Опять грохнула лестница. Только Зина Блюмберг пригнул тяжелую голову и уничтожающе сузил глаза на худущего парня.

- Панас-с-с-юк! - смачно выговорил он, когда наступила тишина. Подошел вплотную к этому худущему Панасюку, навис над ним и процедил сквозь зубы: - Ну что это за фамилия - Па-на-с-с-сюк? Ссюк! - и отступил на шаг, с мрачной торжественностью сказал: - Вот фамилии: Шекспир!.. Гёте!.. Блюмберг!..

Лестница ответила ревом. Зиновий великодушно, с недосягаемых высот Шекспира и Гёте похлопал по плечу Панасюка.

Мы с Колей смеялись. Потому что не знали, что через какой-нибудь час Колю исключат из комсомола.

Как это все получилось?

После перерыва начали выдвигать кандидатов в новое комсомольское бюро. Кричали с мест, называли фамилии, паренек из президиума записывал эти фамилии на доске. Я видел, как в первых рядах вскакивал Юдин и кричал:

- Терентьев! Пиши Терентьева!

Паренек очумело посмотрел в сторону Юдина, махнул рукой и записал в столбик фамилий Терентьева. Коля показал кулак торжествовавшему Юдину.

Потом подвели черту и начали обсуждать кандидатов. Председательствующий называл записанные на доске имена и спрашивал, какие будут суждения.

- Оставить! - кричала аудитория.

- Будем слушать биографию?

- Знаем! - дружно орали с мест.

Конечно, старшие знали друг друга, им незачем было слушать биографии своих товарищей.

Иное дело Коля, первокурсник. Когда председатель назвал Колину фамилию, аудитория завертела головами, ища Терентьева. Коля, бледный от волнения, встал.

- Будем слушать?

- Будем! - нестройно ответило собрание.

- Знаем! - раздались одинокие голоса первокурсников.

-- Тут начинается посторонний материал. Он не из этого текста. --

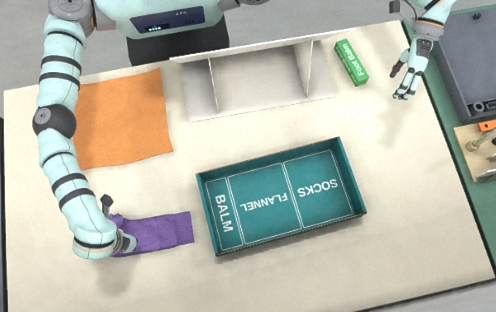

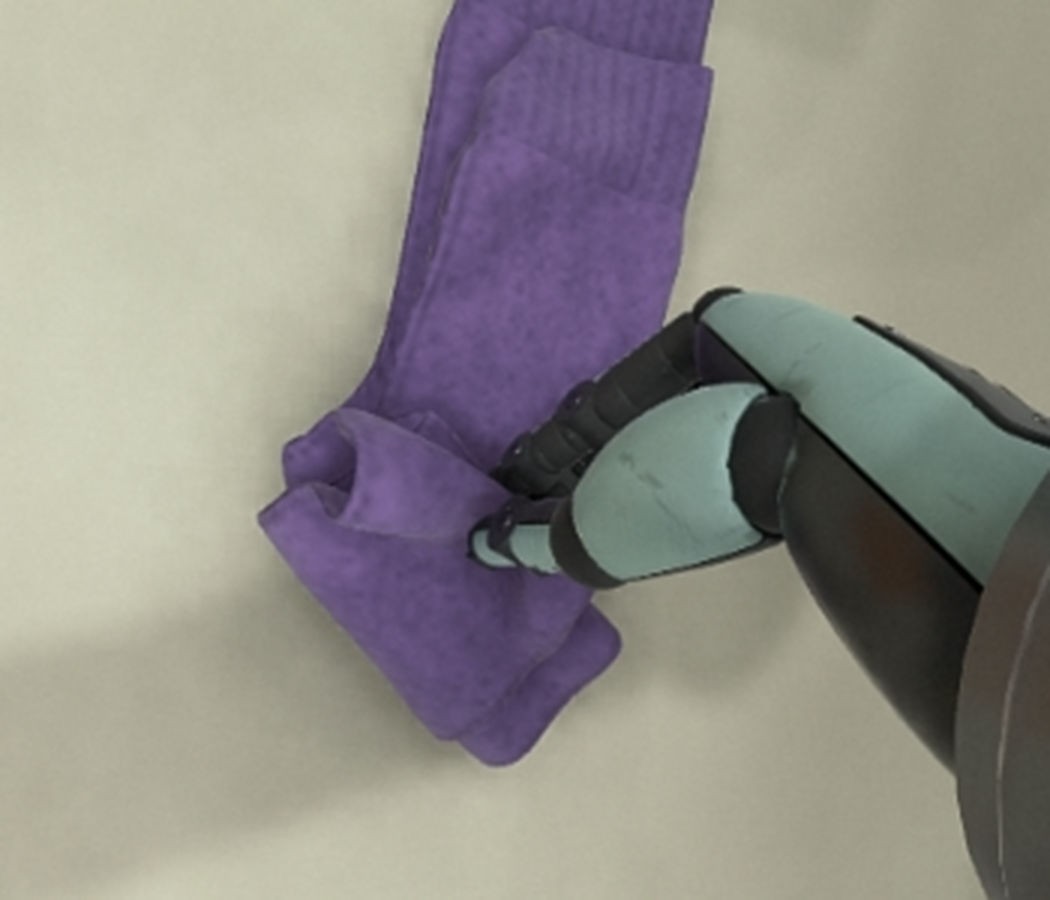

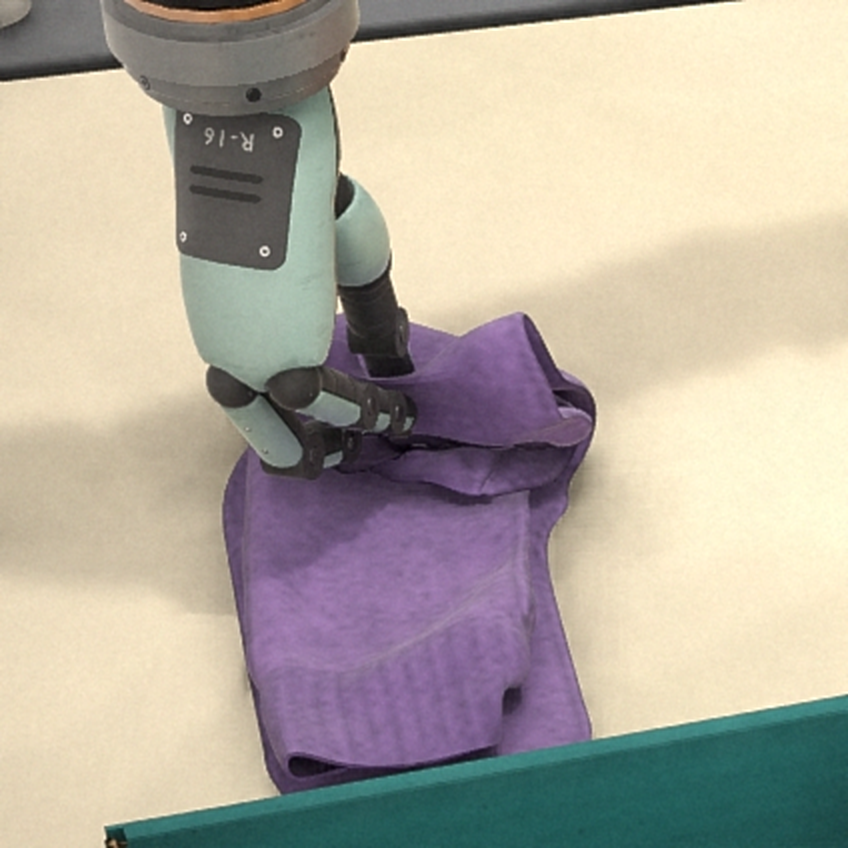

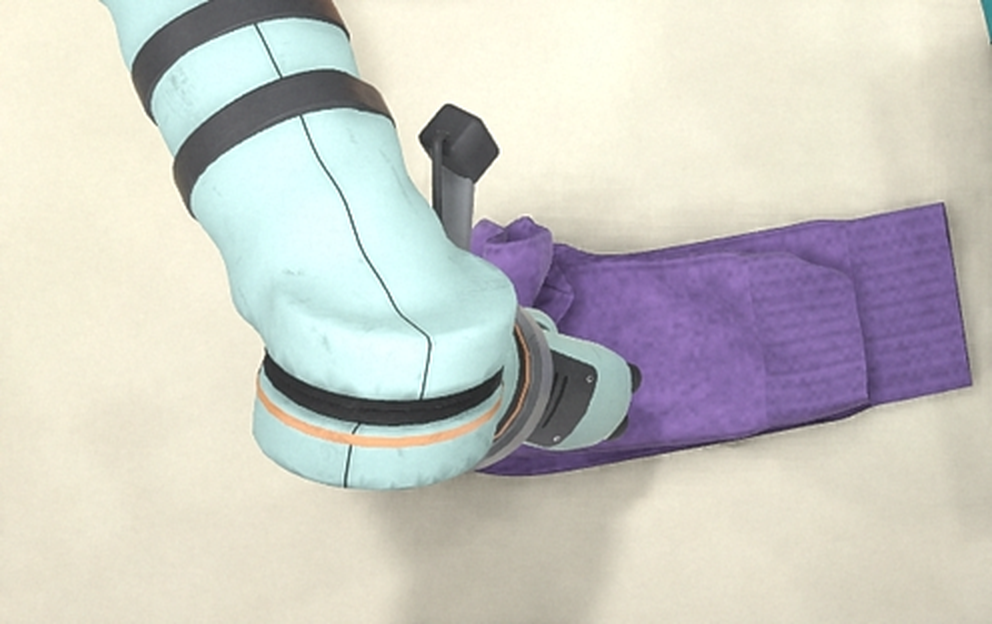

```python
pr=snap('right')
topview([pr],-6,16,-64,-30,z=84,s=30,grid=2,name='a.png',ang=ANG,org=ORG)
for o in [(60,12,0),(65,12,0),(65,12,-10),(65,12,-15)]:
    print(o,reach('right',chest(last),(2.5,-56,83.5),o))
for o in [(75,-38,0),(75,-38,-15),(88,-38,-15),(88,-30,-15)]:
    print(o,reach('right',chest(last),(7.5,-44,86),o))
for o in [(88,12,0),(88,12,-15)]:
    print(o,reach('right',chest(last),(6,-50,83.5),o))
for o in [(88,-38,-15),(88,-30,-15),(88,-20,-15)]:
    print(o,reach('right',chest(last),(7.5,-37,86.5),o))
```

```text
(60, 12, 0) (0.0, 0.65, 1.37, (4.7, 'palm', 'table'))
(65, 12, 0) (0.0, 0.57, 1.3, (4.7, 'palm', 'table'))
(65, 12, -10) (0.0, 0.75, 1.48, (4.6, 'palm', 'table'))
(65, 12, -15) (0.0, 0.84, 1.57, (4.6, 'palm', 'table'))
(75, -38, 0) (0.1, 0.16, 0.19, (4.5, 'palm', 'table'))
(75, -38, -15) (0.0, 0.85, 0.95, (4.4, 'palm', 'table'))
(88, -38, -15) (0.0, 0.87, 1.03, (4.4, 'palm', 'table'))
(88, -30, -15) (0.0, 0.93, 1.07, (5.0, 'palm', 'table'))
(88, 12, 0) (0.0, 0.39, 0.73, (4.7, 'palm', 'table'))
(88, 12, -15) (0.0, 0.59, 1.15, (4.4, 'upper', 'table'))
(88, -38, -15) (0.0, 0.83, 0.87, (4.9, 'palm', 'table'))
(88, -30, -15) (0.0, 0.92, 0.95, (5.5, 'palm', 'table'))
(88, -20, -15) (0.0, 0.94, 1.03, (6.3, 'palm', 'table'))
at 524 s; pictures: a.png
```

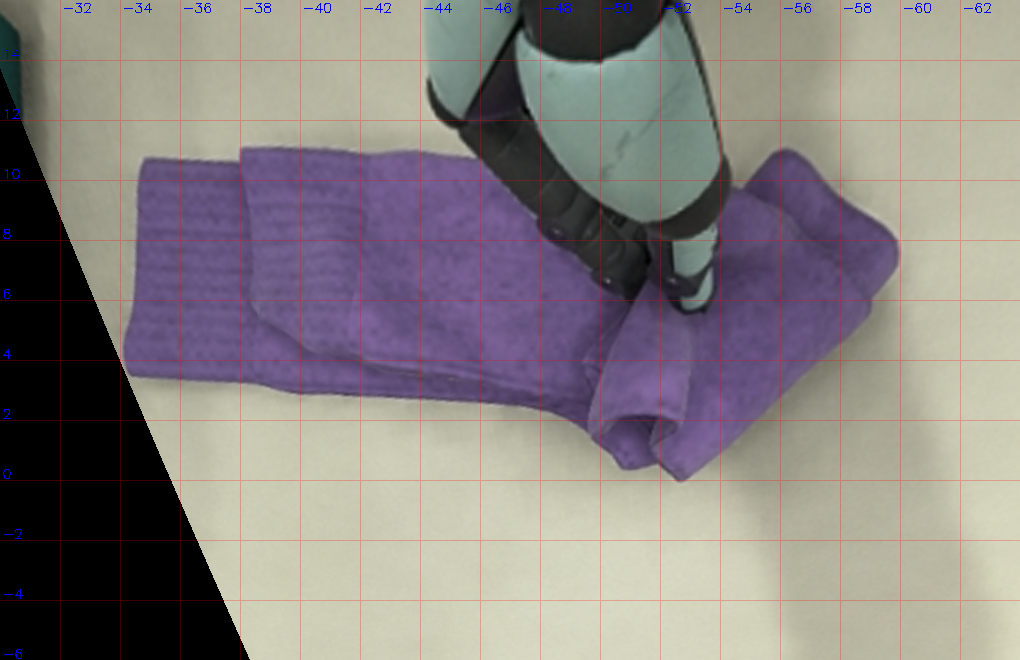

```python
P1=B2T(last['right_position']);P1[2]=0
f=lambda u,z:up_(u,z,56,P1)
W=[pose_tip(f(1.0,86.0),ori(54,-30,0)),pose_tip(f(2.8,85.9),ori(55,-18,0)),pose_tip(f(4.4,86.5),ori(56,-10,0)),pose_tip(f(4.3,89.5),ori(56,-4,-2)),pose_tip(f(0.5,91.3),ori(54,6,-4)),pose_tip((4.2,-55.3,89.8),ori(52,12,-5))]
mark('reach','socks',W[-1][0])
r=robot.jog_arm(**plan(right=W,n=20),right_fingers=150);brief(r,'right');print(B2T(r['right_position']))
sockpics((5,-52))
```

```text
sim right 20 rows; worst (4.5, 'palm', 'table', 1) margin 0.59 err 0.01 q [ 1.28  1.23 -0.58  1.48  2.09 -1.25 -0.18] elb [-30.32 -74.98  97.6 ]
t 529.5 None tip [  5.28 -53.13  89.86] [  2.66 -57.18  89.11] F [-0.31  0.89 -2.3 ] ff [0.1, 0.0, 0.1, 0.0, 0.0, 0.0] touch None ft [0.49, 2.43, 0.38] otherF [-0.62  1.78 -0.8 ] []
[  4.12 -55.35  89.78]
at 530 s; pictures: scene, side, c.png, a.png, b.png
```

Председатель попросил Колю к профессорской кафедре, которая служила нам трибуной. Коля прошел вниз, поднялся на подмостки и встал между президиумом и кафедрой. Чистыми глазами взглянул в аудиторию, набрал воздуху. Он стоял в своих вздутых на коленях брючках, без пиджака, в застиранной рубашке, стоял бледный, и такой насквозь ясный, и чуть-чуть жалкий, и чуть-чуть похожий на бессмертных ребят гражданской войны. Было в нем что-то пронизывающе понятное и еще такое, что вдруг, будто сговорившись, собрание взревело:

- Оставить! Знаем!

- Биографию! - спросил председатель.

- Знаем!..

Коля стоял все такой же бледный, только уши его пылали.

- Не надо! Знаем! - кричало собрание.

И Коля уже повернулся, чтобы уйти на место, когда в президиуме раздался голос, который остановил Колю и враз водворил тишину.

- Я ничего не знаю. Я хочу послушать биографию. Пусть Терентьев расскажет о родителях, - сказал этот голос. Сказал молодой человек, опрятный, тщательно причесанный и хорошо одетый. У него очень правильный голос и какое-то незапоминающееся лицо. Лицо незапоминающееся, а мы его хорошо знаем. Его хорошо знают все.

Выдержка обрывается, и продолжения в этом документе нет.